Force yourself to feel and explore life whole-heartily, by doing this you will force yourself to feel the good and the bad. This will also force you to accept the good and the bad of life and its different situations. Push yourself out of your comfort zone and live life, this will help you learn what you like and what you don’t like, it will help you figure out what areas you might need to put some more work into. 

6. Self Discovery

Like I mentioned before, discovering why you are sabotaging yourself can be done with your therapist. We are self-sabotaging for some internal reason, due to some inner struggle. It’s important to identify the areas you are practicing self-sabotaging behavior.
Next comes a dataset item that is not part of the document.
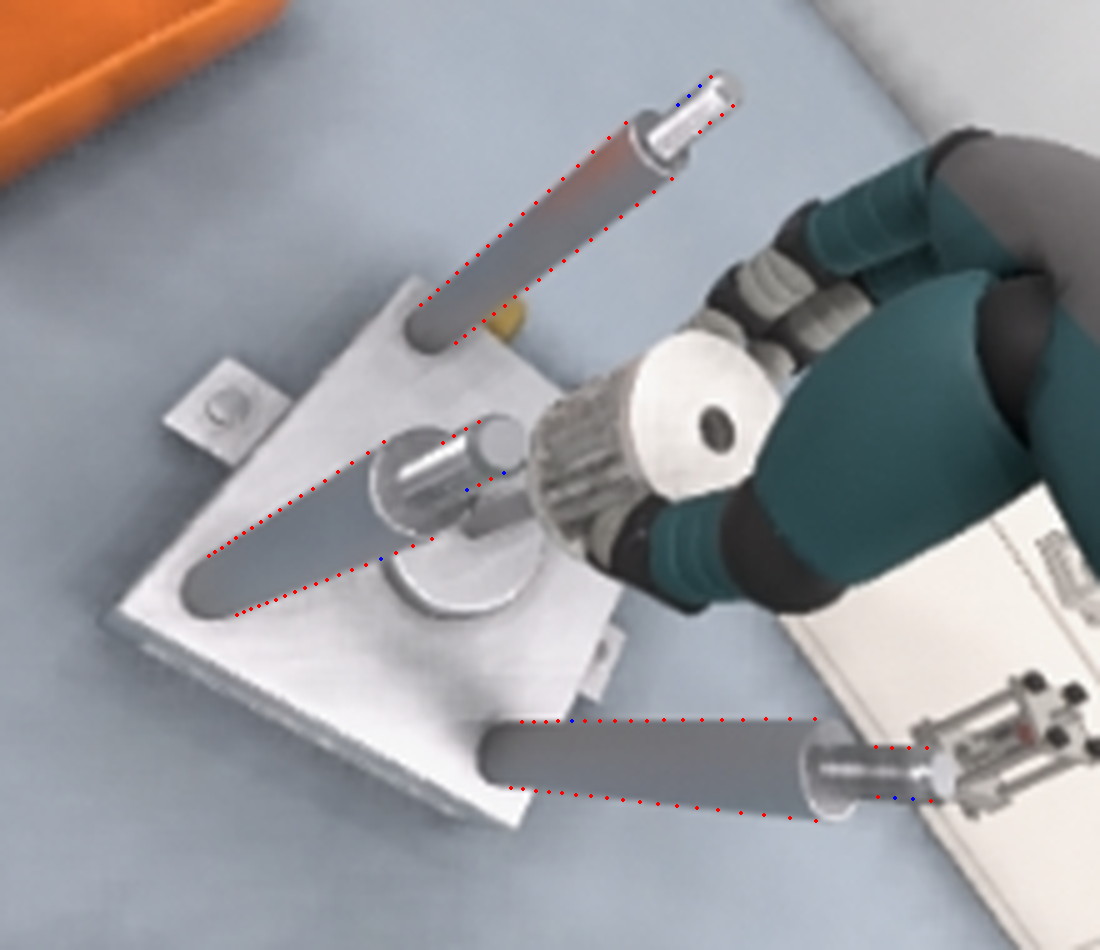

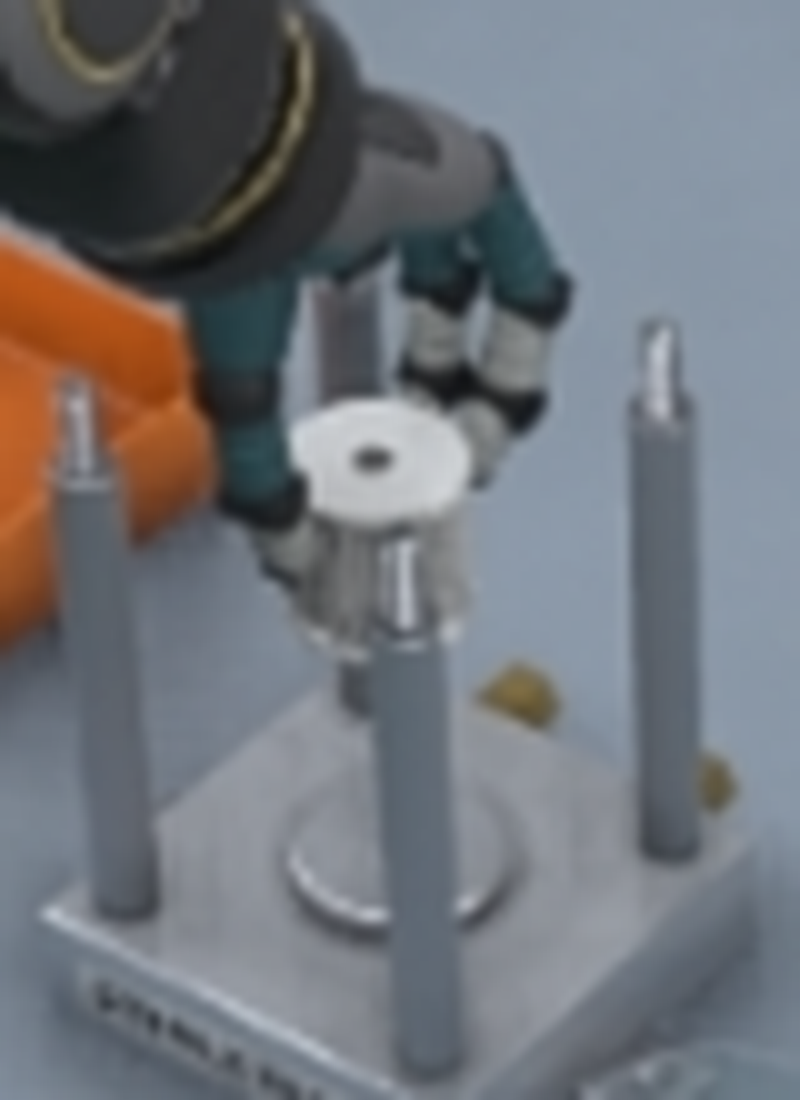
Once you have identified these areas you can dig deeper and discover why you are doing this to yourself. You will eventually discover why you are doing this, the fear of rejection, low self-esteem and so forth. You can then target the root cause and learn to cope and move past these fears, or improve yourself esteem, therefore eliminating the self-sabotaging behavior in the process.

7. Journaling

Journaling is extremely therapeutic, safe and raw. There are no rules, grammar doesn’t matter, you can write whatever you want and no one ever needs to see it. I like to encourage clients to try to journal their thoughts without letting themselves stop to think. Give yourself one minute to just write none stop; you will be surprised about what your subconscious brings up onto the page. You can also use the journal to write about your fears, goals, dreams, self-affirmations, questions, quotes etc. This is your safe space to be as real and raw as you’d like, you can bring this to session if you feel comfortable as well to share with your therapist, as some of your most vulnerable thoughts may be in this journal.

8. Positive Self-Talk 

Self-talk could be negative and we don’t usually notice that it’s happening. Positive self-talk seems extremely easy, but it’s actually quiet difficult in the beginning. The first step is to observe yourself, be self-aware; you will start noticing all the negative thoughts and words you say to yourself. You will start noticing how negatively you speak to yourself; it will probably shock you at first. We don’t even notice how this critical voice destroys our self-esteem and self-worth. The harder part is changing this to a more positive talk, start cutting those negative thoughts short and replacing them with a positive thought. You may not believe it at first but with enough time and practice you will eventually start thinking about yourself differently and your self-esteem and worth with begin to become more positive.

9. Comparisons are useless

Stop comparing yourself to others; this will only make you feel like you are not good enough. An important thing to remember is that everyone’s journey is different, you don’t know what they have experienced or gone through to get where they are. We are all so different none of our journeys will be the same, so just focus on your own. If you are looking at other peoples successes, instead use it as motivation to achieve your own - if they can do it so can you. Ask questions if you’re interested in how they achieved what they have achieved, maybe have them become a mentor to you. Try and turn the comparison into a positive driving factor instead of letting it get you down.

10. Love Yourself!

Practice self-love and stop running away from yourself. Instead make time to do things you love, do thinks that will nourish your mind, body and soul. You should be your biggest fan and your own best friend. While practicing self-awareness you will notice how hard you are on yourself in comparison to how you are with others you love. Make sure you start treating yourself like someone you love. Reward your progress, congratulate yourself and always remind yourself how amazing you truly are and how much you are really capable of achieving.

Using these tips on your own, teaching them to your children or in combination with the work you/they are doing in therapy is sure to help ease the affects of self-sabotaging behavior. They can also help you or your child move towards a more fulfilling and happy life. Make sure to practice these on a daily basis to feel the full affects of their therapeutic value.